The decision by the Pest Management Regulatory Agency (PMRA) to allow lambda-cy sales with a food-only use label has the potential to put producers in a difficult position early in the growing season.
Wade Sobkowich, executive director of the Western Grain Elevator Association (WGEA), says that this is an incredibly difficult situation, but it hasn’t been created by producers, grain handlers, or crop protection companies — the government’s own regulatory body and bureaucratic timelines are to blame.
Sobkowich says that the PMRA decision to allow lambda-cy to be used on crops intended for food but not feed creates an “untenable” situation for farmers. “We don’t see how a farmer could possibly know [at the time of spraying] how their quality is going to come out at the end of the year,” he says.

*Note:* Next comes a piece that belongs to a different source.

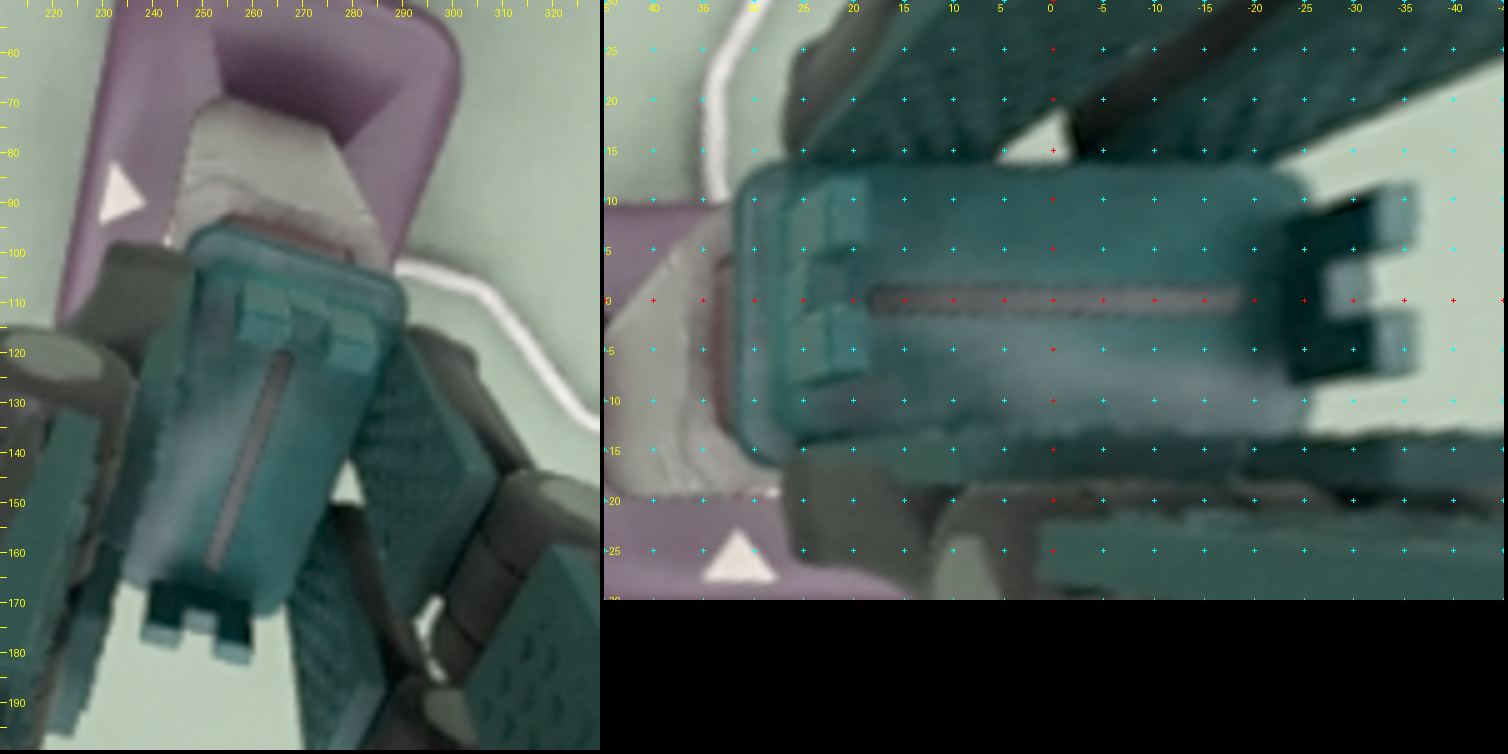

As it stands, producers delivering to an WGEA elevator must sign a declaration are required to declare that their deliveries have been treated with crop protection products and active ingredients registered for Canada in accordance with the label directions. But, this is where the difficulty come in — the farmer is required to follow the label, but how can they possibly follow the label when they don’t necessarily know where the product is going? Even if the crop is sold as food, does the farmer know that all byproducts will be used as food, too? (more below the audio)
There’s also the issue of different regulations in the U.S. The U.S. reviewed lambda-cy and came to a different decision than PMRA, allowing the label to remain for food and feed use. The difference calls in to question how American feed grains will be assessed at the border — is it going to be enforced by the Canadian Food Inspection Agency in some way?
“Does that mean now somehow there’s going to be testing of that grain as it enters. enters the livestock sector here in Canada, or, or are they not testing? And therefore, what’s the enforceability on that?” he asks. “The other question is, what kind of a playing field does it create or unlevel playing field does it create between Canadian producers and U.S. producers when on each side of the border [as] they will be following different labels and coming up with different market opportunities.”
Sobokowich says that PMRA should be ramping up the timelines to to to relook at new data that’s available, which was included by the U.S. in its evaluation, so that farmers have the information that they need in order to make purchasing decisions coming into the spring.
The vast majority of farmers are law-abiding, says Sobkowich, and if farmers understand that a portion of what they’re growing at least either all or a portion of it is going for feed use, then they would have to make some hard decisions about whether to apply the product or not. That said, he understands that when farmers are faced with pest pressure, that’s the immediate problem that needs dealt with.
“We can understand why they would make that decision [to use lambda-cy], [but] they would be doing so with the knowledge that they could be limiting their marketing opportunities for for what they’re growing,” he says.